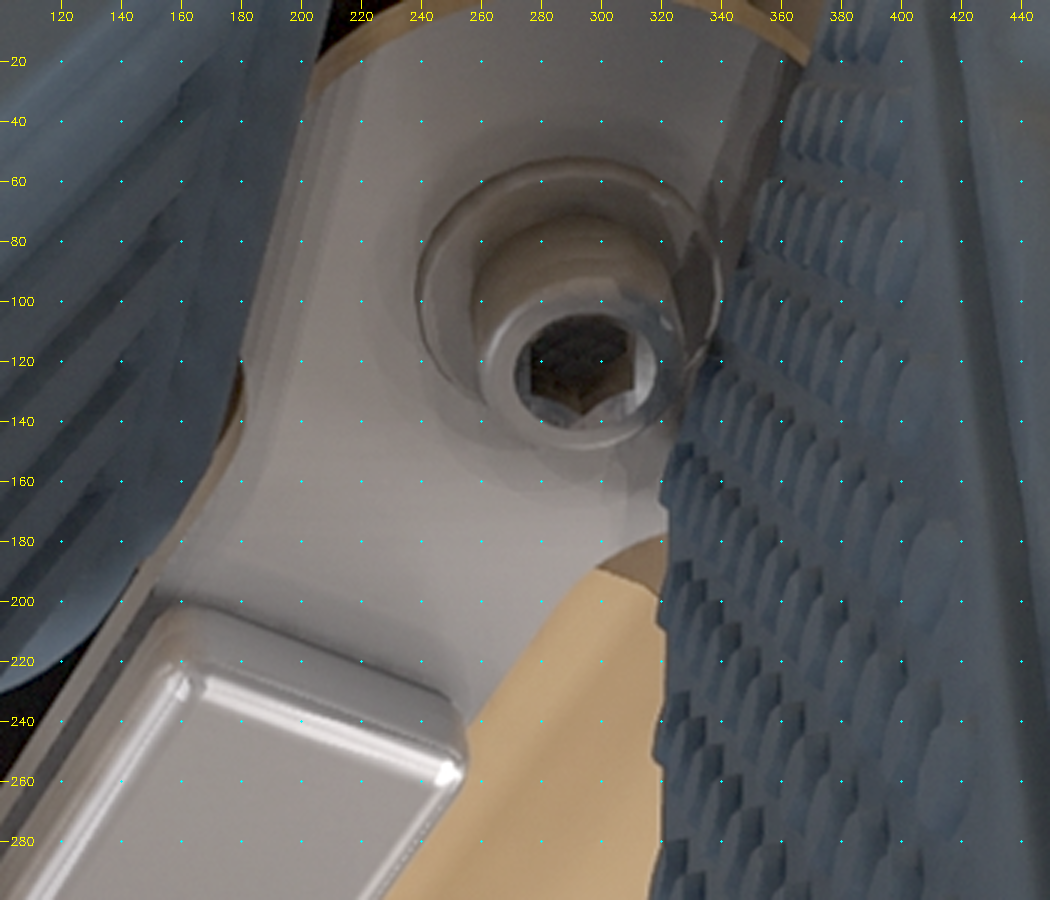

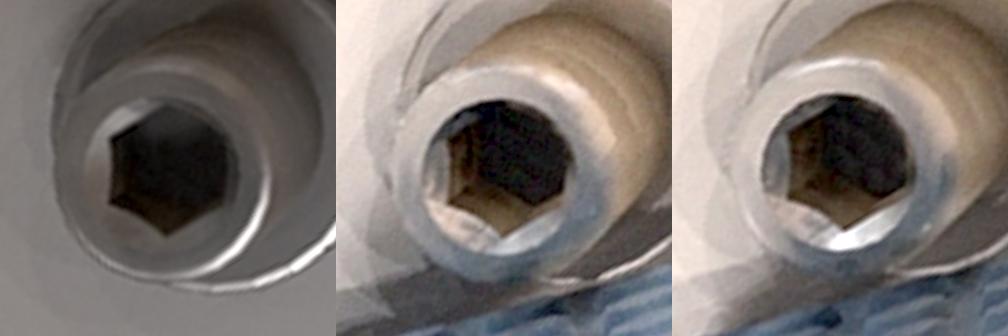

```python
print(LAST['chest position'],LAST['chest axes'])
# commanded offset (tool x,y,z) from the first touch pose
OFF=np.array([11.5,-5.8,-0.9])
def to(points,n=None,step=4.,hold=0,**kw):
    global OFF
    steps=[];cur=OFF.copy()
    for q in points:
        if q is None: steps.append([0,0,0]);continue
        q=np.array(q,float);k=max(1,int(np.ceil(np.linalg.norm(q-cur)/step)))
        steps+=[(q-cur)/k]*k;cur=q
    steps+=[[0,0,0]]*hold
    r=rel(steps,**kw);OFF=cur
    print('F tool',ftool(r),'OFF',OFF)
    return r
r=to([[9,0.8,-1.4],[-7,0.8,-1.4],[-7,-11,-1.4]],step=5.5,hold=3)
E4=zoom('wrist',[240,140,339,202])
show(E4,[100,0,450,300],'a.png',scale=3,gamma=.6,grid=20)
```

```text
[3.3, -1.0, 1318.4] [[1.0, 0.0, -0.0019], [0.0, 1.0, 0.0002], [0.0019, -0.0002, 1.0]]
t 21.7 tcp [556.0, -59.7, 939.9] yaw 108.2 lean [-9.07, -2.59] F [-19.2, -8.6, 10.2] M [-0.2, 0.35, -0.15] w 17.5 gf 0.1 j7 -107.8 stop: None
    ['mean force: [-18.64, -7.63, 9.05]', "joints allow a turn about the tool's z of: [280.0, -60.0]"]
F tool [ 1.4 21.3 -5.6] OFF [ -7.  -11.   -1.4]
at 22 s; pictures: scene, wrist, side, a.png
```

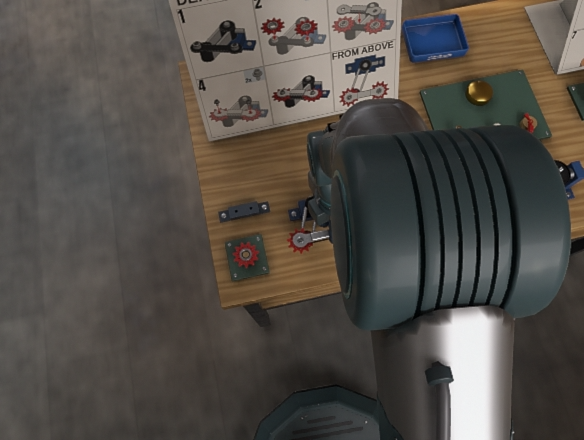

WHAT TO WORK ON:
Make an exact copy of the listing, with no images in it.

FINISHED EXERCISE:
```python
print(LAST['chest position'],LAST['chest axes'])
# commanded offset (tool x,y,z) from the first touch pose
OFF=np.array([11.5,-5.8,-0.9])
def to(points,n=None,step=4.,hold=0,**kw):
    global OFF
    steps=[];cur=OFF.copy()
    for q in points:
        if q is None: steps.append([0,0,0]);continue
        q=np.array(q,float);k=max(1,int(np.ceil(np.linalg.norm(q-cur)/step)))
        steps+=[(q-cur)/k]*k;cur=q
    steps+=[[0,0,0]]*hold
    r=rel(steps,**kw);OFF=cur
    print('F tool',ftool(r),'OFF',OFF)
    return r
r=to([[9,0.8,-1.4],[-7,0.8,-1.4],[-7,-11,-1.4]],step=5.5,hold=3)
E4=zoom('wrist',[240,140,339,202])
show(E4,[100,0,450,300],'a.png',scale=3,gamma=.6,grid=20)
```

```text
[3.3, -1.0, 1318.4] [[1.0, 0.0, -0.0019], [0.0, 1.0, 0.0002], [0.0019, -0.0002, 1.0]]
t 21.7 tcp [556.0, -59.7, 939.9] yaw 108.2 lean [-9.07, -2.59] F [-19.2, -8.6, 10.2] M [-0.2, 0.35, -0.15] w 17.5 gf 0.1 j7 -107.8 stop: None
    ['mean force: [-18.64, -7.63, 9.05]', "joints allow a turn about the tool's z of: [280.0, -60.0]"]
F tool [ 1.4 21.3 -5.6] OFF [ -7.  -11.   -1.4]
at 22 s; pictures: scene, wrist, side, a.png
```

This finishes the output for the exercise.